DEVA Partisi Genel Başkanı Ali Babacan, Ordu'nun Altınordu ilçesinde partisinin 1. Olağan Genel Kurulu'nda konuştu. Babacan’ın gündeminde Gara operasyonu, Anayasa tartışmaları, ekonomik kriz ve COVID-19 vardı.
BURSA (İGFA) - DEVA Partisi Genel Başkanı Ali Babacan, Ordu'nun Altınordu ilçesinde partililere hitap etti. Partisinin ilk olağan genel kurulu için Altınordu ilçesinde bulunan Genel Başkan Babacan, gündeme ilişkin değerlendirmelerde bulundu.
“Gara’da şehit verdiğimiz haftanın başında Cumhurbaşkanı müjde açıklayacağını duyurdu ama acı bir haber aldık" diyen Babacan, "Cumhurbaşkanı her fırsatta konuşuyor ama ortada müjde yok. Savunma ve güvenlik uzmanları ‘Davul zurna çalarak, erkenden yapılan müjde duyurularıyla kurtarma operasyonu yapılmaz’ diyorlar. Bir başarısızlık olduğu çok açık. 16 vatandaşımızın canıyla bedelini ödediği bu başarısızlığın hesabını birilerinin vermesi lazım" dedi. Operasyonun başarılı olması halinde müjde haberleriyle kameraların karşısına geçileceğini öne süren Babacan, "Vatandaşlarımız 5 seneden fazla bir süredir terör örgütü tarafından alıkonulmamış gibi, bunu bir başarı olarak sunacaktınız. ‘Ben başardım’ diyecektiniz. Ama böyle olmadı ve siz bu başarısızlıktan dolayı hiçbir sorumluluk üstlenmiyorsunuz. Aldığınız yanlış kararların faturasını başkalarına kesemezsiniz. Bu kararların sorumluluğunu taşımak zorundasınız. ‘Nerede hata yaptım’ diye hiç mi düşünmüyorsunuz" diye sordu.
Siyasete ayar verileceğine sorulara cevap vermesini isteyen Babacan, "Terör örgütünün elinde başka vatandaşlarımız var mı? Varsa kaç kişiler?
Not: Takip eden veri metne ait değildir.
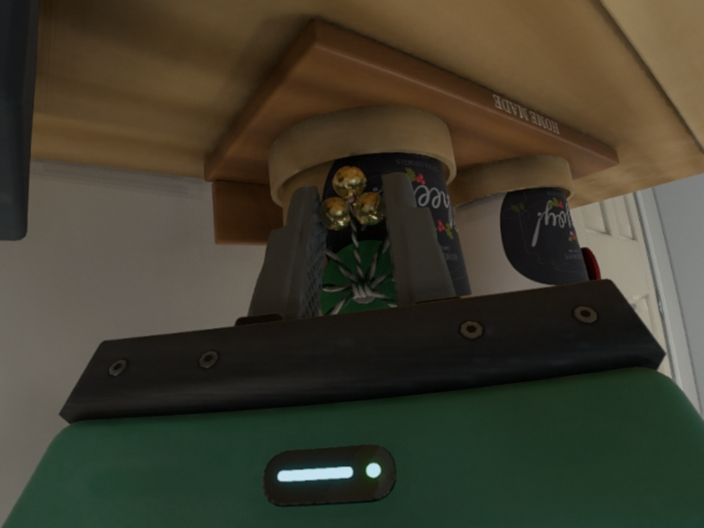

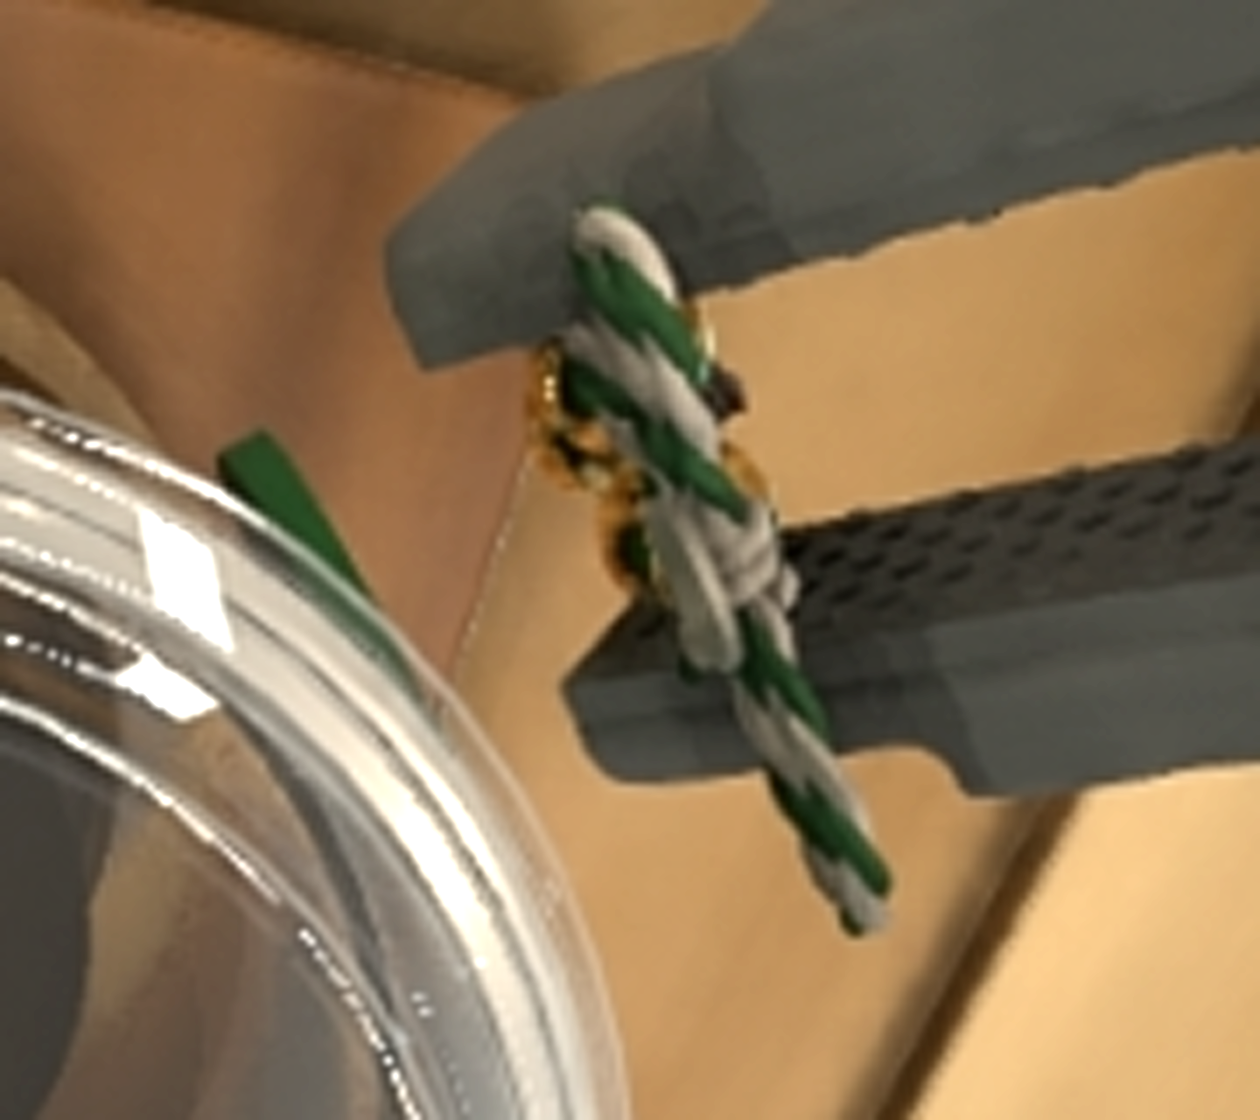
Ne zaman bu vatandaşlarımızın sağ salim ailelerine kavuşabileceğini düşünüyorsunuz? Vatandaşlarımızın örgütün elinden kurtarılması için samimi bir çabanız var mı? Eğer terör örgütünün elinde hala kaçırılmış ve zorla tutulan vatandaşımız yoksa, buyurun kamuoyuna açık yüreklilikle ‘yok’ deyin; biz de rahatlayalım" dedi.
"ALGIYI BIRAKIN, AŞIYA ADİL ERİŞİMİ SAĞLAYIN"
Öte yandan DEVA Partisi Genel Başkanı Ali Babacan, COVID-19 süreci ile ilgili de şunları kaydetti:
“Salgınla mücadelede gömleğin ilk düğmesini baştan yanlış iliklediler. Ta en başta ‘ölümleri nasıl en aza indiririm?’ kaygısıyla hareket etmeleri gerekirken, bu salgına ‘elimizde kaç yoğun bakım yatağı var’ diyerek yaklaştılar. Aşıyı da geciktirdiler. Ellerindeki propaganda aygıtıyla, tozpembe bir senaryo kurguluyorlar. Salgına karşı gereken her şey yapılmış gibi bir algı oluşturmaya çalışıyorlar. Varsa yoksa algıları yönetmeye çalışıyorlar. Bu milletin tek bir ferdinin canından daha kıymetli bir şey yoktur, olamaz. Şeffaf olun, insanları artık algı yönetimiyle oyalamaktan vazgeçin, gerçeklere odaklanın. Artık bir an evvel halkımızın adil bir şekilde aşıya erişimini sağlayın.”